APPROVAL OF THE APPELLATE DIVISION

SUPERIOR COURT OF NEW JERSEY

APPELLATE DIVISION

DOCKET NO. A-2147-06T42147-06T4

STATE OF NEW JERSEY,

Plaintiff-Respondent,

v.

PETER JOHN PRICE,

Defendant-Appellant.

______________________________________

 

Submitted October 23, 2007 - Decided

Before Judges Coburn and Fuentes.

On appeal from Superior Court of New Jersey,

Law Division, Monmouth County, Indictment

Number 06-01-0055.

Yvonne Smith Segars, Public Defender,

attorney for appellant (M. Virginia

Barta, Assistant Deputy Public Defender,

of counsel and on the brief).

Anne Milgram, Attorney General, attorney

for respondent (Mary E. McAnally, Deputy

Attorney General, of counsel and on the

brief).

PER CURIAM

Defendant Peter John Price was tried before a jury and convicted of one count of second-degree eluding, N.J.S.A. 2C:29-2b.
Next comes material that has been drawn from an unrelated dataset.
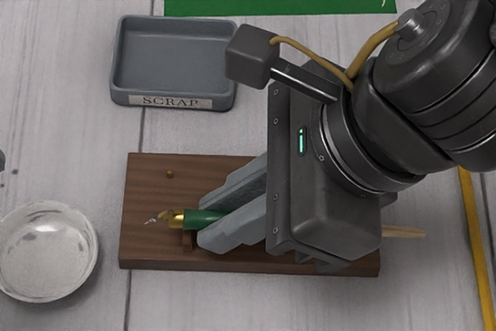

The trial court, sitting as the trier of fact, also found defendant guilty of related motor vehicle offenses, including speeding, N.J.S.A. 39:4-98, careless driving, N.J.S.A. 39:4-97, driving while suspended, N.J.S.A. 39:3-40, failure to observe a traffic control device, N.J.S.A. 39:4-81, following too closely, N.J.S.A. 39:4-89, and failure to observe marked lanes, N.J.S.A. 39:4-88A.

After merging the Title 39 offenses with the conviction for eluding, the court sentenced defendant to a term of seven years, and imposed the mandatory fines and penalties. We gather the following facts from the evidence presented at trial.
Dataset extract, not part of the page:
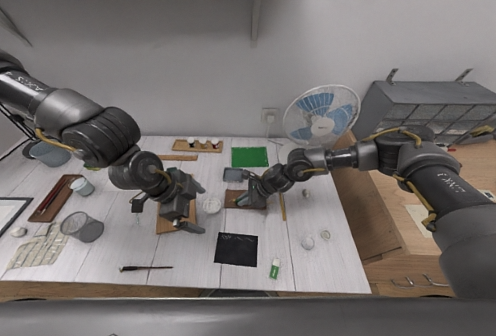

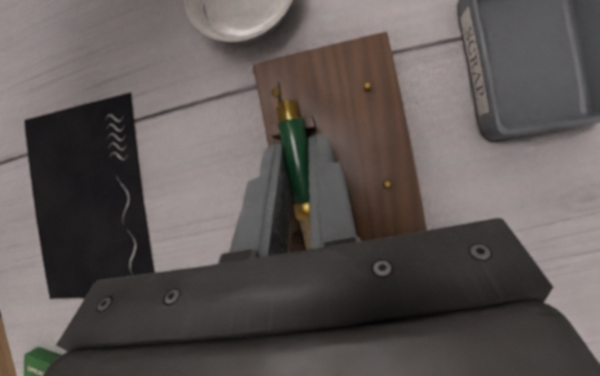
While on patrol at around midnight in a marked police car, Hazlet Police Officer William Agar noticed a small four-door car, later identified as a black Volkswagen Jetta, traveling southbound turn into the eastbound lane of Highway 36. Agar characterized the manner in which the car switched lanes as "erratic." Immediately thereafter, the Jetta began tailgating a car in the right lane, and then swerved quickly around the car and continued at a high rate of speed.

Agar proceeded to follow the Jetta, catching up to it at the intersection of Highway 36 and Laurel Avenue. At this point, Agar decided to stop the Jetta; he radioed his intention to police headquarters and provided a description of the vehicle including the license plate number. Agar activated his overhead lights as the Jetta approached the intersection of Highway 36 and Palmer Avenue. At this time, Agar described the car's only occupant, the driver, as "a subject with dark hair and either a dark jacket or shirt on."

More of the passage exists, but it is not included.